The Sino-Kadazan and Kadazanism in Sabah, Malaysia
Danny T. K. Wong, University of Malaya, Malaysia

This paper will look at how the Sino-Kadazan championed for what they defined as a new identity of Kadazan throughout the 1950s through 1970s. The Sino-Kadazan of Sabah, East Malaysia, is a hybrid community that had emerged in the 1950s as an attempt to organise and transform a community of ethnic and cultural hybrids into a distinctive ethnic identification that would champion the rights and interests of this community. Given the situation, the community had to choose between retaining Chineseness in their culture or to adopt the indigenous elements of their cultural hybrid as the dominant factor in their culture. The paper will also look at how the community negotiated through the era of independent activities and the years immediately after independent where different ethnic groups were struggling and negotiating for the interests and rights of their respective community in defining the new political and ethnic boundaries of the new nation.

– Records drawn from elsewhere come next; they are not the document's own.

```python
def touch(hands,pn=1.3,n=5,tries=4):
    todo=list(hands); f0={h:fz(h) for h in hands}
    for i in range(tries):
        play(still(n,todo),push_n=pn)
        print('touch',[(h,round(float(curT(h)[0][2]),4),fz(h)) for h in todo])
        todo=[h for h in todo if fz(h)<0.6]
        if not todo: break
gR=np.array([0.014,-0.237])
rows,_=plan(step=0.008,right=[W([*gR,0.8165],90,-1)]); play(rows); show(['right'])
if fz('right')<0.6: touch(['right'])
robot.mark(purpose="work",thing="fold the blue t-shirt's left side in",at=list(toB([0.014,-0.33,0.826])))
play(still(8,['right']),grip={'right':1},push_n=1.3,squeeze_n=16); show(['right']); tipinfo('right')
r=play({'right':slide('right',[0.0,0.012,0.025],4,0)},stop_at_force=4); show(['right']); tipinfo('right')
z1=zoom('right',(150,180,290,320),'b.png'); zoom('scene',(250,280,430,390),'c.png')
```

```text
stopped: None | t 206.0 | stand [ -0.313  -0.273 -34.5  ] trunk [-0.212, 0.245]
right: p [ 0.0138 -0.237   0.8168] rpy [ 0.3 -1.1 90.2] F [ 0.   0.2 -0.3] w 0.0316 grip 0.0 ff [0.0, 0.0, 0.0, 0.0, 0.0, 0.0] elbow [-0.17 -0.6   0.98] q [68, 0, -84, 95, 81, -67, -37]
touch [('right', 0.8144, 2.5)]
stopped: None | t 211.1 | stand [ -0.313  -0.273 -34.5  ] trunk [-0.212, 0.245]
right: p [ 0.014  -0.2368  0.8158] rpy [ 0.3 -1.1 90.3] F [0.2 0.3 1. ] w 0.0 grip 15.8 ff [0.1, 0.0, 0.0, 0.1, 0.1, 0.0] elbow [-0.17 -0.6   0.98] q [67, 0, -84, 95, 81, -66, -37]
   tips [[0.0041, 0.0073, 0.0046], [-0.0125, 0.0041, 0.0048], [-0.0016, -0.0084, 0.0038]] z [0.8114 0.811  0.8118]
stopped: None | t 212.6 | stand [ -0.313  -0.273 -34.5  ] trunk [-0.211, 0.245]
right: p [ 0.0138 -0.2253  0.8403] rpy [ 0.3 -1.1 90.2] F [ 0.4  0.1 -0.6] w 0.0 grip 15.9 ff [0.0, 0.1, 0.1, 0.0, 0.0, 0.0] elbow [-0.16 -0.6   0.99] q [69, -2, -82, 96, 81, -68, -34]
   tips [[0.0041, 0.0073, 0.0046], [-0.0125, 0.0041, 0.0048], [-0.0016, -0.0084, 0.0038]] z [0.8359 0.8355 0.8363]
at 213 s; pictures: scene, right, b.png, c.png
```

The Peranakan Chinese and Malaysian nationalism
Neil J. K. Khor, University of Malaya, Malaysia

This paper follows up on the development of Penang's Peranakan Chinese community from Malayan independence till the present day. The Peranakan Chinese are cultural hybrids with their origins in trade and Sino-Malay interactions. At the end of the British colonial period (1786-1957), English education and their participation in the colonial economy added a further "Western" influence on their cultural identity. This paper traces the development of Penang's Peranakan Chinese cultural identity by following the transformation of the Straits Chinese British Association and its membership; describing their activities and contemporary attempts to define and project a Penang Peranakan Chinese identity.

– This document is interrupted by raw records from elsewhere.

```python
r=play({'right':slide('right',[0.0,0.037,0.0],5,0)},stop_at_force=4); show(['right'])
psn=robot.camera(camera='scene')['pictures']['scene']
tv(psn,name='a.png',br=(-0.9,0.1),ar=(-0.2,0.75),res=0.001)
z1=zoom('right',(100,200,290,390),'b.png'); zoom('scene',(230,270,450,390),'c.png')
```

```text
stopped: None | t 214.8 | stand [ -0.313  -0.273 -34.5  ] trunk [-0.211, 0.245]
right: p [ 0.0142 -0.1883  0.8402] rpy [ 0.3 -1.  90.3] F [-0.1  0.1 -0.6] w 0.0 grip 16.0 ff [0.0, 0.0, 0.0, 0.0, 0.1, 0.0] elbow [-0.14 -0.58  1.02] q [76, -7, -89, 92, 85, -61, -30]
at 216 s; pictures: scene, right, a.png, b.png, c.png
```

Upland-Lowland Continuum: The Kemena Riverine Community in Northern Sarawak, Malaysia
Noboru Ishikawa, Kyoto University, Japan

The Kemena basin society in northern Sarawak is conceptualized as a unitary social field in time and space, constituting an organic whole penetrated, connected, and structured by a major stream axis as well as a number of tributaries connecting upland and lowland. Such ariverine location is important to understand the essential nature of Bornean hybrid communities. Scant attention, however, has been given to it in the ethnography of Borneo, as researchers have been more concerned with the study of a single village community, an ethnic group, or a specific ecological niche. The paper attempts to reformulate the unit of analysis to better comprehend the dynamics of Bornean society by shifting its analytical reference away from closed units and expand it both in time and space as well as beyond boundaries among geosphere, biosphere, and human habitat.

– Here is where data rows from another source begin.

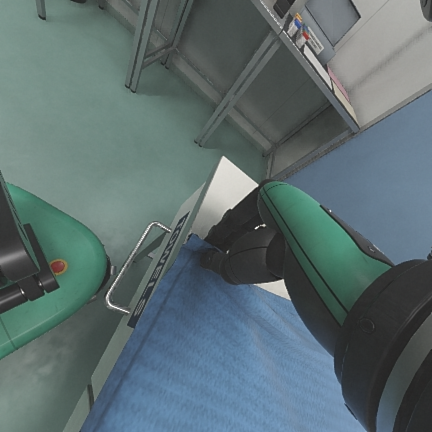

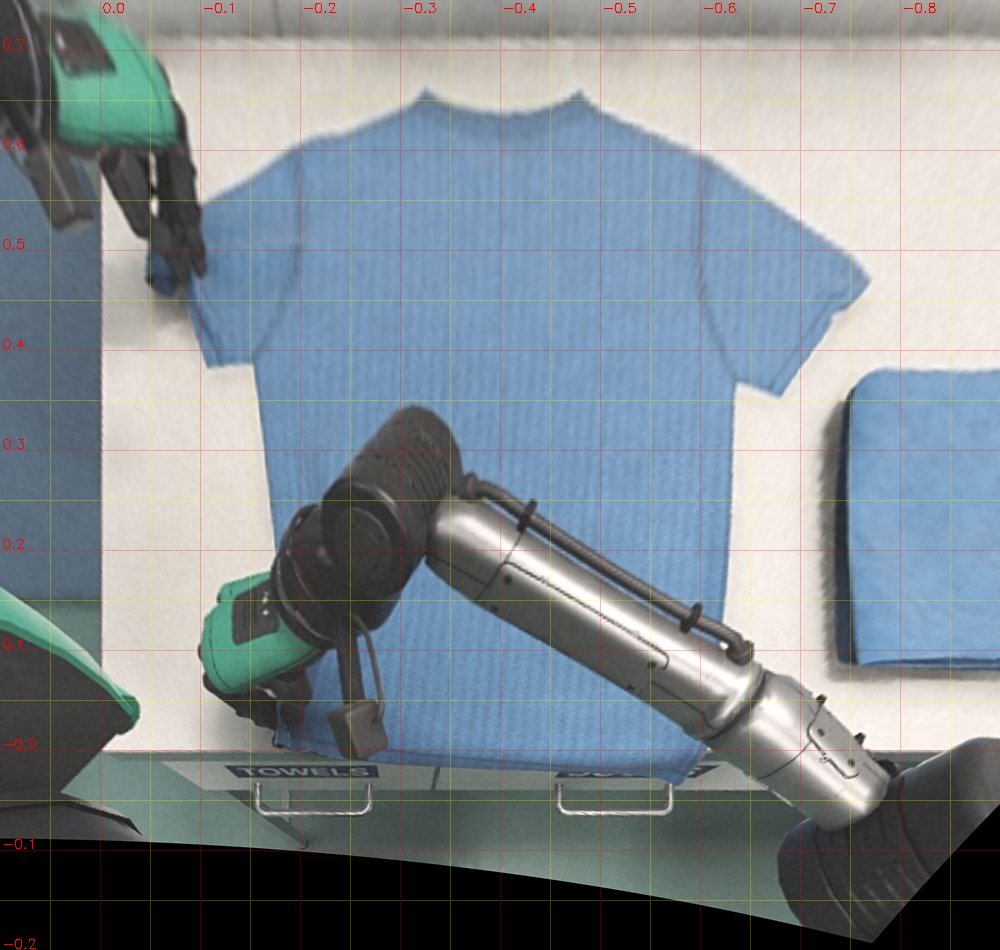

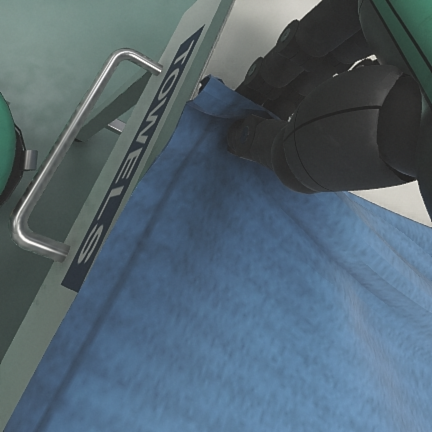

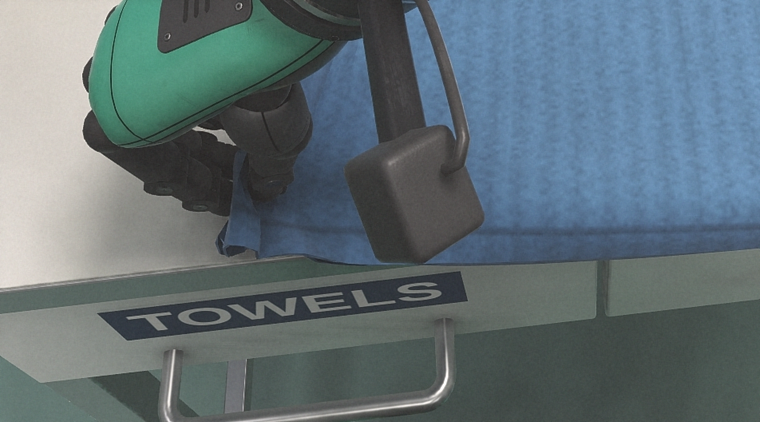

Peranakan in the Malay World: Fine-Tuner of Nationality and Ethnicity
Hiroyuki Yamamoto, Kyoto University, Japan

In Malay language, the hybrid of foreign father and local mother is generally termed peranakan. Peranakan were at one time excluded from the local community for being “unpure” mixed-bloods but over time, there was an ebb and flow that gradually accepted this group. The significance of peranakan in the development of people-grouping concepts does not lie only in their multi-culturalism, but in the fact that peranakan have been known to inspire a certain fine tuning, or restructuring, of the entire social order. Peranakan can be interpreted to be either local-born or of mixed-blood, depending on the context in which a peranakan is placed. Sometimes peranakan feigned local-born peranakan – thereby being treated as equals by the locals who were not aware of their true ancestral backgrounds. In projecting themselves in such a way, peranakan often took on regional names or other general terms for their new collective identity, which did not necessarily relate to any of the existing local community. Although these ideas were not directly dealt with by the mainstream, in having to respond to such situations, the mainstream had to make its own adjustments – triggering a restructuring of the social order that by nature included the whole society.